FDA Mulls Future of Electroshock Therapy

Electroshock therapy bears little resemblance to its lurid depictions in Hollywood dramas like One Flew Over the Cuckoo's Nest.

The FDA is considering whether machines used in electroshock therapy should be more tightly regulated than they are now. If the agency opts for more oversight, some experts fear that access to the treatment will be curtailed. For decades psychiatrists have used shock therapy to treat cases of depression that haven't been helped by antidepressant medications, and in recent years the treatment—now known as electroconvulsive therapy (ECT)—has experienced something of a revival. Roughly 100,000 people in the U.S. now receive it each year.

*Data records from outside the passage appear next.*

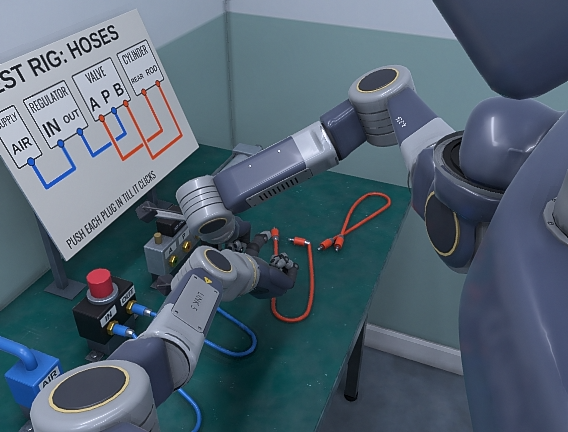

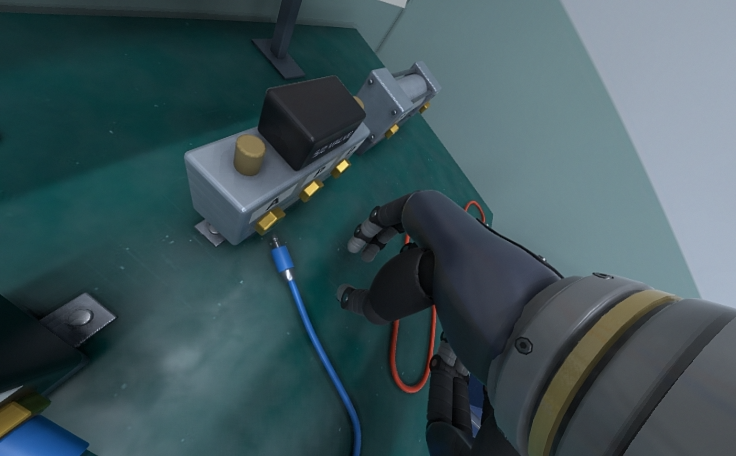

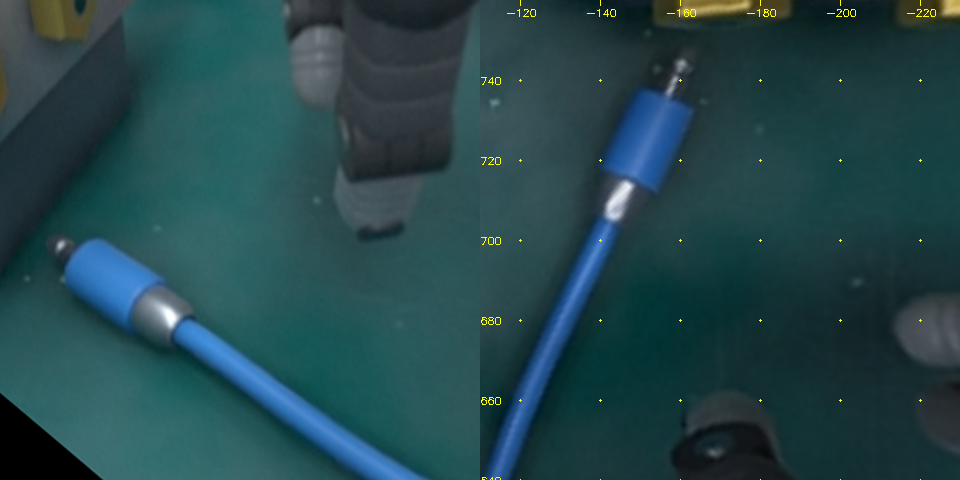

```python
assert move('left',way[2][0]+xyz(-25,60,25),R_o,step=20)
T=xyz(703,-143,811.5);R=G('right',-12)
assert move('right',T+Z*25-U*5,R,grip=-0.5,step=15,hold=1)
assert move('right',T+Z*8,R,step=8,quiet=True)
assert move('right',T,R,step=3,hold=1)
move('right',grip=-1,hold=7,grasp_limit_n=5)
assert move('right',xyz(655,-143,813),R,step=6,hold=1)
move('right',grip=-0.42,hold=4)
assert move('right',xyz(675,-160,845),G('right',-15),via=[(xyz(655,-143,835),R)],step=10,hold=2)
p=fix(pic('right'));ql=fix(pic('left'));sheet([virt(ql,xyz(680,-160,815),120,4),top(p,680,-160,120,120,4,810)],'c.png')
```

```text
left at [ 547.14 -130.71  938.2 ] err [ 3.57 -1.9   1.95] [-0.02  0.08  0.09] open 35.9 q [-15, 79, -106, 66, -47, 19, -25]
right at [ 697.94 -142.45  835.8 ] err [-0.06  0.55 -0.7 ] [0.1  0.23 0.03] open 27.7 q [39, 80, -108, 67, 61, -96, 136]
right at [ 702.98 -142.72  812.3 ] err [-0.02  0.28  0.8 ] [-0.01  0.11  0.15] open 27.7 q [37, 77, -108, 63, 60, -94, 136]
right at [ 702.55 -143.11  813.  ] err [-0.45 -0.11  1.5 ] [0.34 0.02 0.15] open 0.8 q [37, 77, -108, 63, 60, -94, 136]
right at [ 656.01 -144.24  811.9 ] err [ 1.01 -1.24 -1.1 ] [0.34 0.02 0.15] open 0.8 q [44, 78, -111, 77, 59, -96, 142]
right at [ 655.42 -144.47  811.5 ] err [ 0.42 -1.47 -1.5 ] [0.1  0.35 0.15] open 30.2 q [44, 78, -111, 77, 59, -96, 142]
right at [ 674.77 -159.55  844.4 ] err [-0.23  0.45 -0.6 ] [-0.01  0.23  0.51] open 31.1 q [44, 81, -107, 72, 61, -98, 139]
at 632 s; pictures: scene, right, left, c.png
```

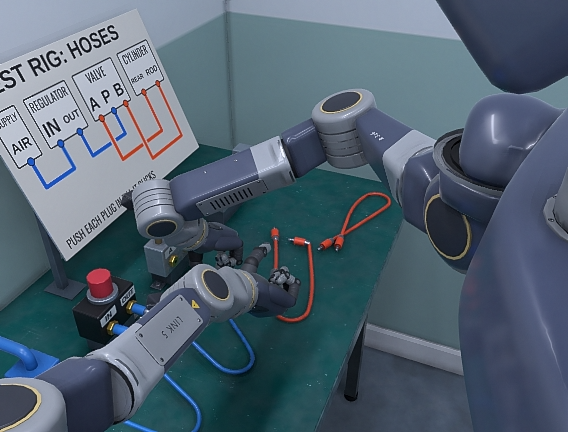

Current Status of Electroshock Therapy

The future of ECT is in doubt, however. A Food and Drug Administration (FDA) advisory panel will meet to consider whether the machines used in ECT should be more tightly regulated than they are now. If the advisory panel votes for more oversight—and if the FDA follows the panel's advice, as it usually does—some experts fear that access to the treatment will be curtailed.

ECT machines are currently in a strictly controlled category of medical devices that includes pacemakers and prosthetic joints. As with prescription drugs, devices in this class must be approved by the FDA before they can be used on patients. But because ECT devices were already in use when the FDA put those rules in place about 35 years ago, they were exempted from the approval process.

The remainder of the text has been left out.